The Brooklyn Nine by Alan M. Gatz. There is a really terrific book in here somewhere, but this isn't it. A family in nine generations told through the history of baseball, its main problem is that it was written for the wrong audience. As a middle-reader, it simply does not have the space it needs to reach its potential, and each "inning" feels truncated, when it doesn't feel totally superfluous. Rewritten as a real saga, with another couple hundred pages of story, I might really enjoy it.

The Help by Kathryn Stockett. I do not have the words I need to describe this utterly breathtaking book. Suffice it to say that it is one of the few times in my adult life where a book lived up to the hype. And then I found out that The Help is Kathryn Stockett's first book, and she did it exactly right.

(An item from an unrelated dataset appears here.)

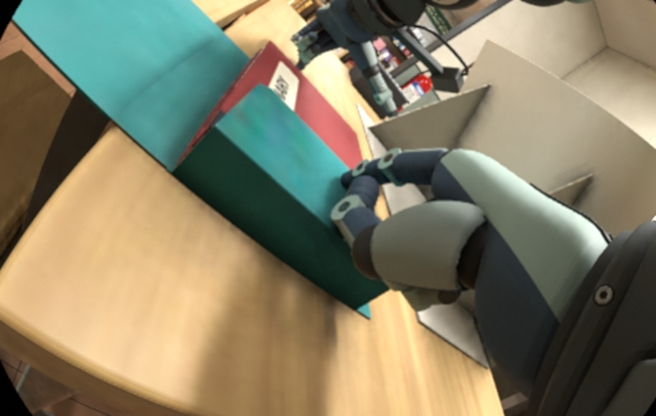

Also a new feature: I have a two-and-a-half-year-old niece, who is so delightfully funny that I thought I should share. When she was smaller I called her "Tanker" because of her ability to eat like you would not believe, so that is how I shall refer to her here. Anyway, she was brought to her mother (my sister) toward the end of Relief Society the other day because she claimed she needed to go potty.

My sister: Do you need to go potty?
Tanker: Nope. I'm just done with nursery.

PS I did finish that Charlaine Harris book, and I still think what I thunk before.